Abundant analytical solutions for width-Burger equation: M-shaped, multiwave, breathers and their interactions
Syed T. R. Rizvi, Ibtisam Aldawish, Nimra, Sarfaraz Ahmed, Ibtehal Alazman, Aly R. Seadawy
Abstract
In order to better understand nonlinear wave dynamics, we systematically investigate a wide variety of exact solutions for the modified equal width-Burgers equation (mEWBE), revealing new wave patterns. Lump (L), lump with one kink $(L_{1}K)$ , lump with two kinks $(L_{2}K)$ , multiwave (MW), rogue wave (RW), periodic wave (PW), periodic cross-lump wave (PCLW), periodic cross-kink wave (PCKW), interaction between lump, periodic, and kink waves (LPKW), and breather lump wave (BLW) are among the systematic solutions that we obtain by using the appropriate transformation method.
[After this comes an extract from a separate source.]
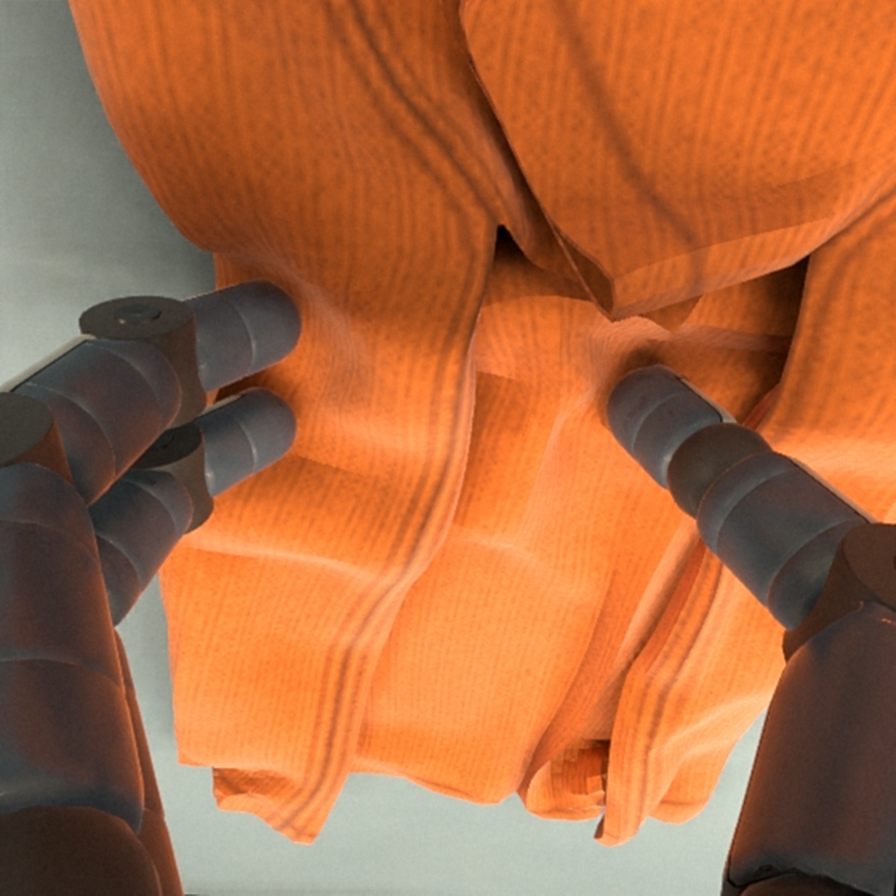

The M-shaped rational solution (MSRS), M-shaped rational solution with one kink $(MSR_{1}K)$ , M-shaped rational solution with two kinks $(MSR_{2}K)$ , periodic cross-rational solution (PCRS), kink-cross rational solution (KCRS), M-shaped rational solution with periodic and kink components (MSRPK), and M-shaped rational solution with rogue and kink features (MSRRK) are among the other novel rational solutions that we thoroughly examine. These results offer novel perspectives on intricate wave interactions in nonlinear systems. We further provide a deeper understanding of the propagation and interaction of effective wave structures in the WBE framework by presenting graphical visuals in many dimensions that highlight the complex characteristics of the found solutions. These results can be used practically to comprehend complicated wave behaviors in real-world systems, including shock waves, ocean waves, and multi-wave systems in engineering.